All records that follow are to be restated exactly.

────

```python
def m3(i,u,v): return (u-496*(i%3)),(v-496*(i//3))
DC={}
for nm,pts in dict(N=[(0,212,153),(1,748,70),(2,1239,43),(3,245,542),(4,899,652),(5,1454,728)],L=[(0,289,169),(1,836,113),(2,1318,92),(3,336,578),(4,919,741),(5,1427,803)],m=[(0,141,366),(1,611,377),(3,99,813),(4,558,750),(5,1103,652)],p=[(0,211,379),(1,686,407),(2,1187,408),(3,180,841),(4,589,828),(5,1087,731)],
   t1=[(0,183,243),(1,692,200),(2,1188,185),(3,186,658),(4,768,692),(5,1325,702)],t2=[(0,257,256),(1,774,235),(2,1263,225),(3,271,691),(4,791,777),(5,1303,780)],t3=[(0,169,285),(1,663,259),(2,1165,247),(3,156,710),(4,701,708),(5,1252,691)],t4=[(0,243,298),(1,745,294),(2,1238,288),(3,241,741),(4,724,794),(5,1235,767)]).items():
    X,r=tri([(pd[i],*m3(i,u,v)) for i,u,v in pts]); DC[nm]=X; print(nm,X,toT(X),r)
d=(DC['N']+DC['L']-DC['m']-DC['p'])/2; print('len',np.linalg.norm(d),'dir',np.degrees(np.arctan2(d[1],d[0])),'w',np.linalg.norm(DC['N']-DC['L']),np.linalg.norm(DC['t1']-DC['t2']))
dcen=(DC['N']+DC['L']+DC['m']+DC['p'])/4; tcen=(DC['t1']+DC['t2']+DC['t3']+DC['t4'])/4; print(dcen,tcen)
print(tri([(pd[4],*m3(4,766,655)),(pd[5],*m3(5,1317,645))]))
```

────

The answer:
```python
def m3(i,u,v): return (u-496*(i%3)),(v-496*(i//3))
DC={}
for nm,pts in dict(N=[(0,212,153),(1,748,70),(2,1239,43),(3,245,542),(4,899,652),(5,1454,728)],L=[(0,289,169),(1,836,113),(2,1318,92),(3,336,578),(4,919,741),(5,1427,803)],m=[(0,141,366),(1,611,377),(3,99,813),(4,558,750),(5,1103,652)],p=[(0,211,379),(1,686,407),(2,1187,408),(3,180,841),(4,589,828),(5,1087,731)],
   t1=[(0,183,243),(1,692,200),(2,1188,185),(3,186,658),(4,768,692),(5,1325,702)],t2=[(0,257,256),(1,774,235),(2,1263,225),(3,271,691),(4,791,777),(5,1303,780)],t3=[(0,169,285),(1,663,259),(2,1165,247),(3,156,710),(4,701,708),(5,1252,691)],t4=[(0,243,298),(1,745,294),(2,1238,288),(3,241,741),(4,724,794),(5,1235,767)]).items():
    X,r=tri([(pd[i],*m3(i,u,v)) for i,u,v in pts]); DC[nm]=X; print(nm,X,toT(X),r)
d=(DC['N']+DC['L']-DC['m']-DC['p'])/2; print('len',np.linalg.norm(d),'dir',np.degrees(np.arctan2(d[1],d[0])),'w',np.linalg.norm(DC['N']-DC['L']),np.linalg.norm(DC['t1']-DC['t2']))
dcen=(DC['N']+DC['L']+DC['m']+DC['p'])/4; tcen=(DC['t1']+DC['t2']+DC['t3']+DC['t4'])/4; print(dcen,tcen)
print(tri([(pd[4],*m3(4,766,655)),(pd[5],*m3(5,1317,645))]))
```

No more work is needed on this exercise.